Mein ganzer Körper kribbelte.
Ihre Hände fuhren sanft durch mein Haar und ich atmete ihren süßen Duft ein.
Ich wollte mich nicht von ihr lösen, aber etwas in mir drängte mich mit aller Macht diesen Kuss zu unterbrechen.
«Warum hast du das gemacht?» flüsterte Shinobu nah an meinen Lippen und sah mich mit großen Augen an.
«Ich... Ich weiß nicht.»
Erschrocken machte ich einen Schritt zurück.
Was hab ich getan?!
Den Ort an dem wir uns befanden suchte ich oft auf, wenn ich allein sein wollte, oder nachdenken musste. Es waren meine Gefühle für Shinobu, die mich hierher bewegten und sie da zu sehen hatte mich aus dem Konzept gebracht.
Ich wollte nur noch bei ihr sein und...
«Du weißt es nicht.» seufzte sie, aber ich bemerkte deutlich ihren spitzen Unterton, «Warum bist du nur so... hach! Mir fällt nicht einmal ein Wort dafür ein!»
«Ich...»
«Was denn Tomioka-san? Willst du dich endlich dazu durchringen zu antworten?!»
Ihre Stimme war lauter geworden und ihr sonst aufgesetztes Lächeln bröckelte. So emotional hatte ich sie zuvor nur gesehen, als ihre Schwester verstarb.
Unsere erste gemeinsame Mission miteinander und sie endete in dieser Tragödie. Und genau hier hatte sie begonnen...

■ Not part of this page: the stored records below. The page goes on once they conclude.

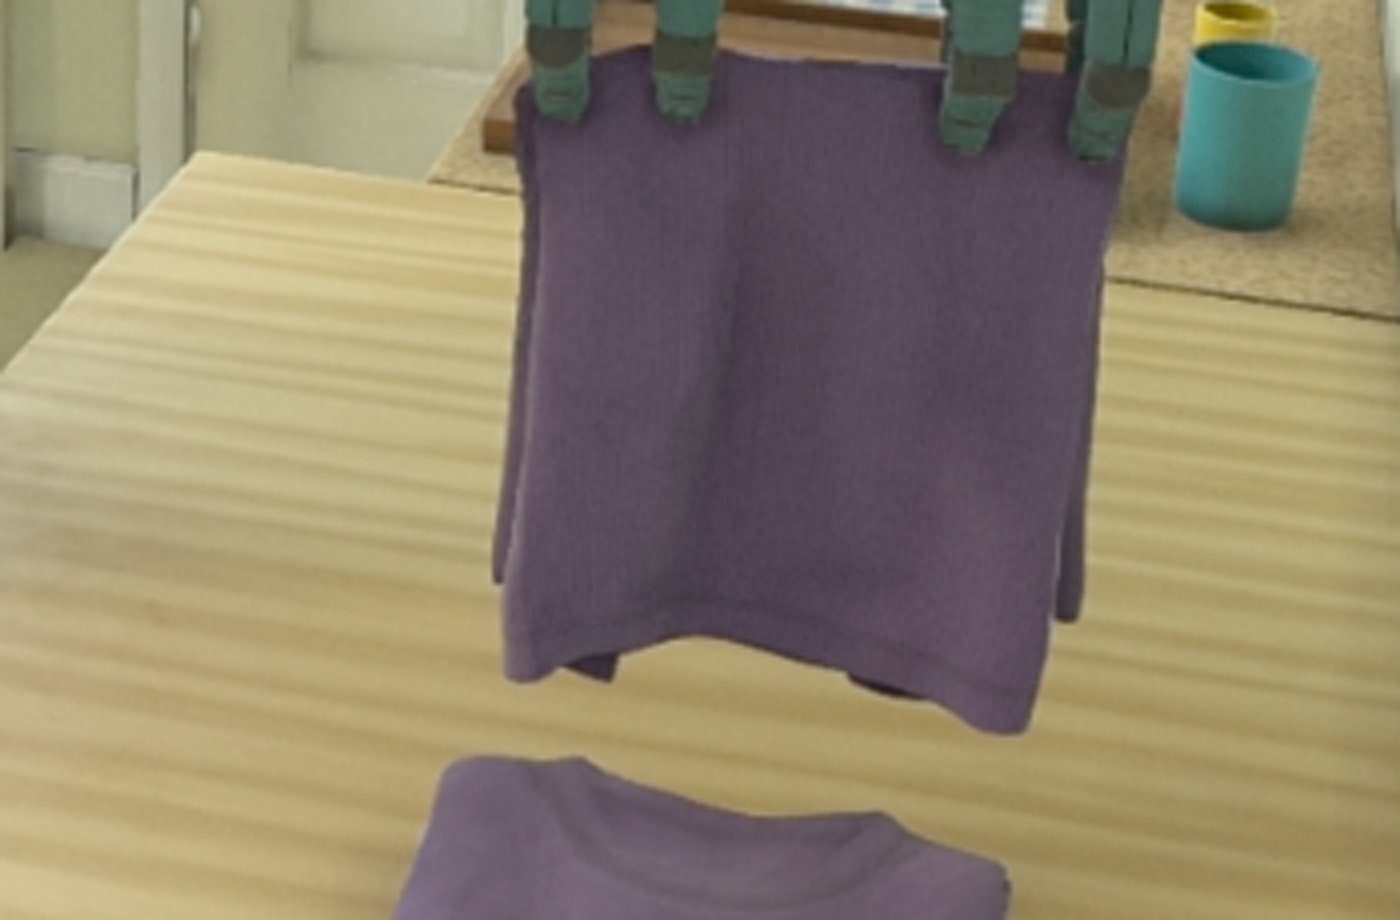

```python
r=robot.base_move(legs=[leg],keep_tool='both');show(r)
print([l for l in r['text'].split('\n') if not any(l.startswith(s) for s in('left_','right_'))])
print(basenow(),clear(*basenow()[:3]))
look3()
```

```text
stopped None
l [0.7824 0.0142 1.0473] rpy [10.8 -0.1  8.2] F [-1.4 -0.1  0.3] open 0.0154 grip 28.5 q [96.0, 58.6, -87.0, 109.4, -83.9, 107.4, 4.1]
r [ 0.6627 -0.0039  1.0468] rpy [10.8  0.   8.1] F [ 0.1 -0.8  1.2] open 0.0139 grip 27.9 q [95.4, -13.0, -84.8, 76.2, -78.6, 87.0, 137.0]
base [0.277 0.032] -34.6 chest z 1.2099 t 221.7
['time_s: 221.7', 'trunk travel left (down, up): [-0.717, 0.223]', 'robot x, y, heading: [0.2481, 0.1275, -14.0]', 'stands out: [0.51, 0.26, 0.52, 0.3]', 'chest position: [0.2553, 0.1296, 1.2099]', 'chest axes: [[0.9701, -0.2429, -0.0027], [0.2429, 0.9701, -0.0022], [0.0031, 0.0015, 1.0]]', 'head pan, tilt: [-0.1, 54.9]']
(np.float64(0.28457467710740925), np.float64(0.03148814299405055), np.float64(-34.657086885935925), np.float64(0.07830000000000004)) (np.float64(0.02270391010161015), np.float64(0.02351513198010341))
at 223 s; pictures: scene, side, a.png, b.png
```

«Weißt du Tomioka-san, normalerweise ist es höflich auch zu antworten.»
Das ist also Kanae Kochos kleine Schwester... sehr laut.
Shinobu warf die Arme in die Luft und wand sich verzweifelt an ihre Schwester.
«Kannst du dich jetzt auch dazu bequemen zu antworten?! Wir lassen Kanao alleine für diese Mission!»
Ihre Schwester lächelte sanft.
«Ein Zunehmender Dämonenmond wurde in der Nähe von Nakamusari gesichtet.»
«Ein Zunehmender Mond?» fragte ich und sah sie erschrocken an.
Ich dachte es sei eine kleinere Mission zur Erkundung eines nahe gelegenen Dorfes. Diese Nachricht überrascht mich...

In dieser Nacht wurde ich kurzfristig zu einem Notfall gerufen und bat Kanae und Shinobu schon einmal voraus zu laufen, damit ich sie später einholen konnte, doch mein Kampf zog sich und als ich sie endlich erreichte war ihr Kampf vorüber und Kanae tot.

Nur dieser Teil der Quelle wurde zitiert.